Was machen Voyeure genau?

Obwohl tendenziell mehr Männer als Frauen zum Voyeurismus neigen, gibt es natürlich auch weibliche Spanner. So beispielsweise Iris, die sich im Jahre 2006 bei “Domian” meldete und diesem von ihrer Neigung erzählte: “Ich gehe gerne in Swingerclubs und guck da gerne anderen zu.” So besuche die 47-Jährige derartige Etablissements gerne allein, mit FreundInnen oder Blind Dates, um im schwarzen Minikleidchen Paare beim Akt zu beobachten.

“Ich habe mich davor kaum mal an den FKK-Strand getraut”, so die bekennende Voyeurin. “Ich habe im Swingerclub eine Frau kennengelernt (…) Ich hab mich gar nichts getraut am Anfang und sie hat mich einfach an die Hand genommen und gesagt, du kommst jetzt mit.

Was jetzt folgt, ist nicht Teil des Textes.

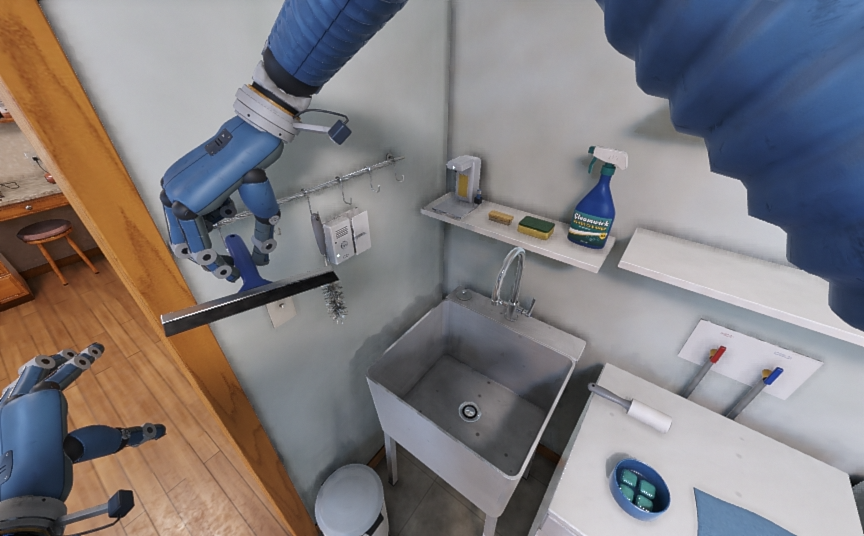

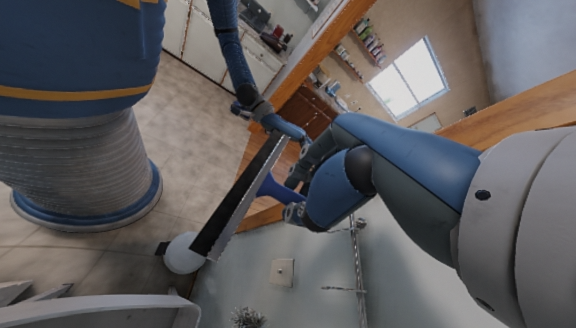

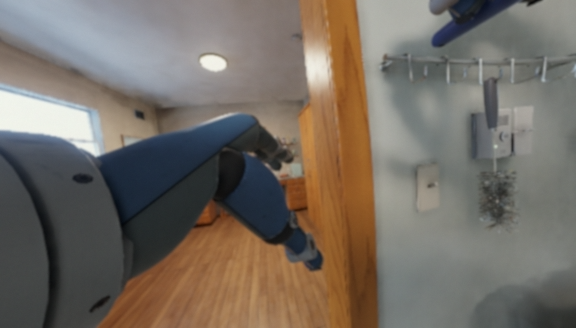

Sie machte das an, dass ich zuguckte, und mich machte das Zugucken an. Und das habe ich dann gemerkt, dass das viel schöner ist, als selber irgendwas zu tun.”

Zwei weitere Frauen erzählten dem Talkmaster zudem, dass sie Opfer von Voyeuren wurden. In diesem Zusammenhang entdeckte Ingrid bzw. ihr Schwiegersohn in spe, dass der Vermieter ihrer Ferienwohnung in einer Wanduhr Kamera und Mikrofon versteckt hatte, um seine Feriengäste zu beobachten. Bettina wurde dahingegen ganz ohne Hilfsmittel bespannt. Der Voyeur, der sie heimlich beobachtete, stand vielmehr im Verborgenen vor ihrer Terrassentür, was Bettina dadurch bemerkte, dass sich Fußspuren in ihren Beeten abzeichneten und plötzlich Streichhölzer in den Jalousien steckten. Während Ingrid den Vermieter anzeigte, hat sich Bettina in ihren Spanner verliebt und führt nun mit ihm eine Beziehung.

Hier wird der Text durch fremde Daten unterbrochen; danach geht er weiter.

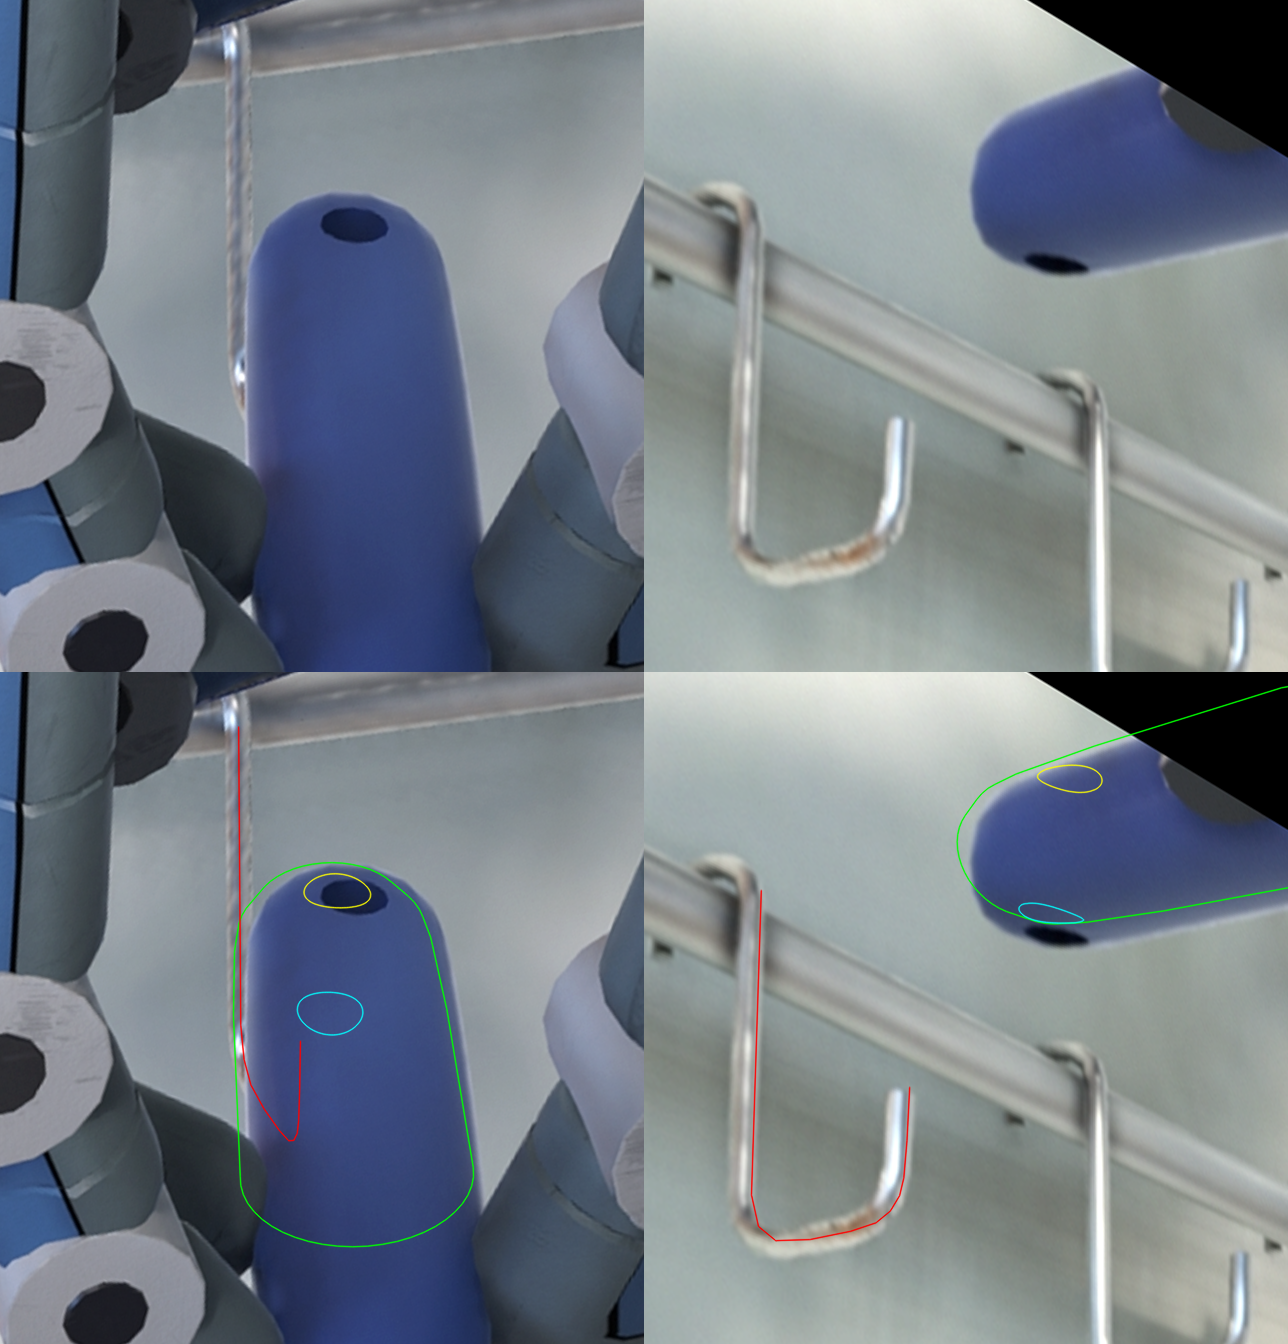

Der 60-jährige Hans ist dahingegen selbst ein Voyeur und hat jahrelang die Gäste eines großen Hotels beobachtet. “Ich bin dann jeden Tag hingegangen, von zehn Uhr abends bis zwei in der Früh oft. (…) Da sind 20 Zimmer, das sind 40 Fenster, und in jedem Raum ist oft was abgelaufen. Jetzt habe ich ein Überangebot gehabt”, lacht der Österreicher.

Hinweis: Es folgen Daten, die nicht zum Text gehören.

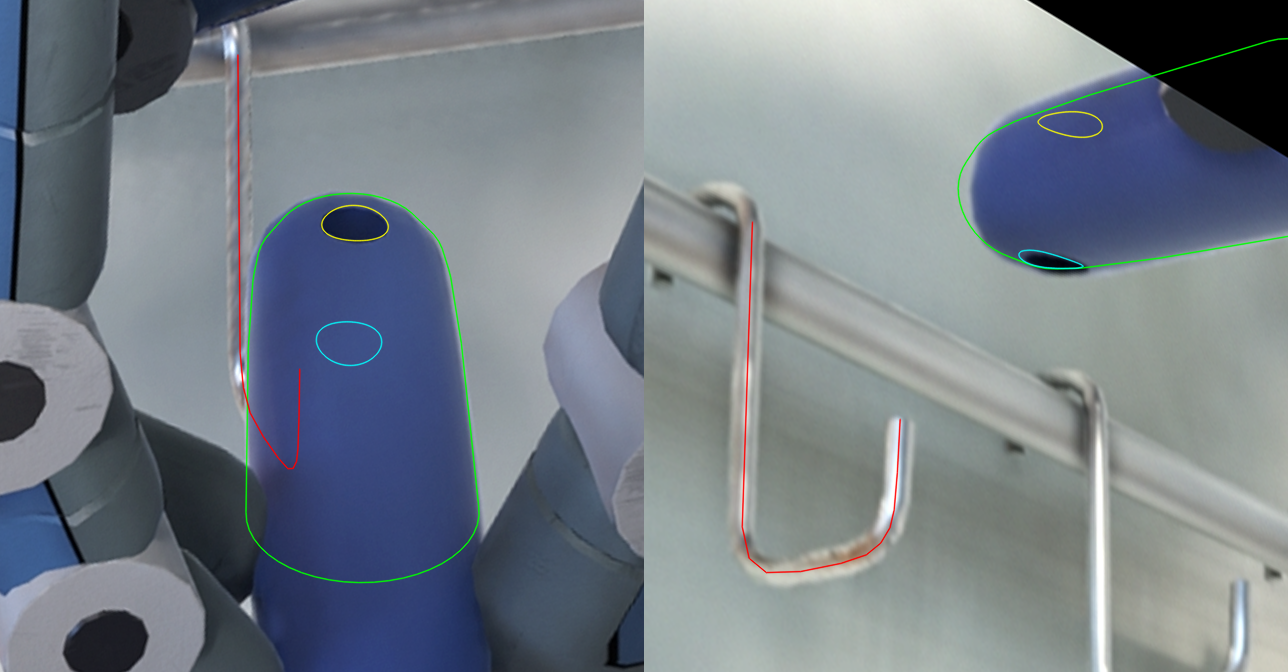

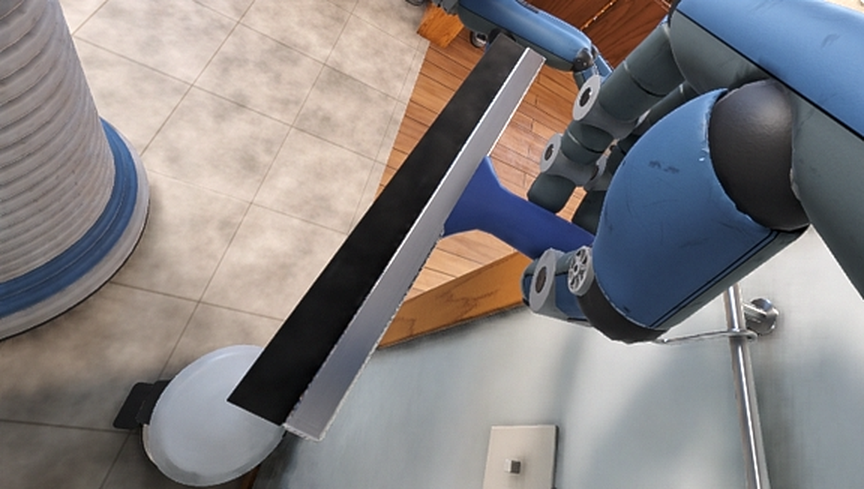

Im Verlaufe der Zeit hat Hans natürlich zahlreiche voyeuristische Episoden erlebt, von einer schwangeren Frau, die es mit einem sehr jungen Mann getrieben hat, bis hin zu einem Hotelgast, der sich eine Colaflasche anal einführte. “Der Lusteffekt ist der Folgende”, so der Voyeur. “Die Spannung, die aufgebaut wird, dadurch, dass man ja immer in Gefahr schwebt, entdeckt zu werden.”

Voyeurismus ist also in zahlreichen verschiedenen Formen denkbar. Bist Du auch schon mal auf den Gedanken gekommen, dass es ganz schön heiß wäre, andere Personen beim Sex zu beobachten?

Ist Voyeurismus strafbar?

Anders als für Exhibitionismus, bei welchem es darum geht, sich selbst nackt oder bei sexuellen Handlungen zu präsentieren, existiert für den Voyeurismus kein eigener Straftatbestand. Wer also “nur” spannt, wird nach deutschem Strafrecht nicht bestraft.
Dies bedeutet jedoch nicht, dass Voyeurismus keinerlei juristische Konsequenzen nach sich zieht. Wenn eine Handlung über das reine Beobachten hinausgeht, kann es sehr wohl zu strafrechtlichen Konsequenzen kommen.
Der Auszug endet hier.